O fato de mais da metade dos entrevistados relatar sintomas transitórios (duração de minutos a horas) de DP e DR fornece evidências adicionais da alta frequência e do caráter genérico, inespecífico e possivelmente não patológico dessas experiências transitórias na amostra estudada da população brasileira. Os números apresentados no artigo coincidem com dados da literatura internacional, que estimam a ocorrência de experiências transitórias em até 74% da população1-4.
Muitas vezes, o transtorno primário de DP e DR pode ter início com experiências sintomáticas transitórias, que gradualmente ficam mais frequentes e intensas até que, por fim, não mais remitem. O mecanismo pelo qual tais experiências se tornariam permanentes em alguns indivíduos ainda não foi elucidado, o que reforça a importância do estudo das experiências transitórias, especialmente em população sem transtornos psiquiátricos. Apesar da relevância do tema, as pesquisas sobre o tema no Brasil ainda são incipientes. Uma das possíveis explicações para esse fato seria a ausência de um instrumento específico para a avaliação do transtorno disponível em português brasileiro, lacuna que este estudo visa a preencher. Artigos recentes advogam que a maioria absoluta dos pacientes (92,7%) com despersonalização e desrealização clinicamente significativas deseja uma abordagem específica para os seus sintomas16. A disponibilidade de uma escala objetiva de avaliação pode contribuir para o reconhecimento do transtorno.

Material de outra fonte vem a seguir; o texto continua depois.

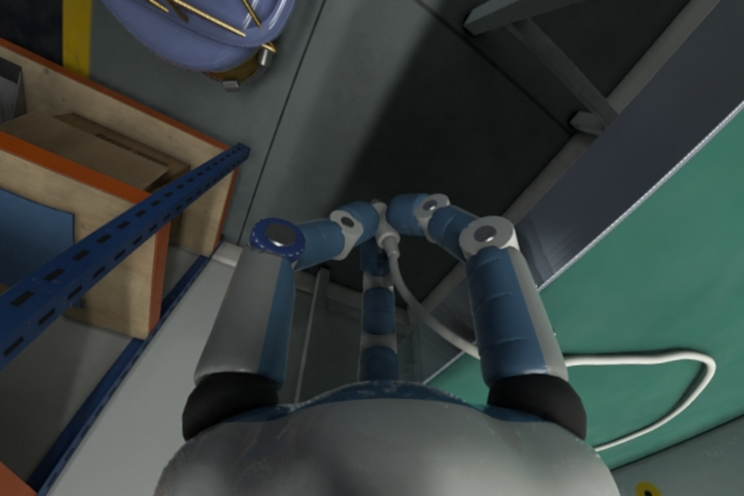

Por fim, faz-se necessário mencionar as principais limitações deste trabalho. Trata-se de um estudo realizado com uma amostra relativamente pequena de participantes e com grande participação de mulheres (86,6%).
A primeira versão em português brasileiro da EDC mostrou boa compreensibilidade. Estudos futuros deverão avaliar suas propriedades psicométricas.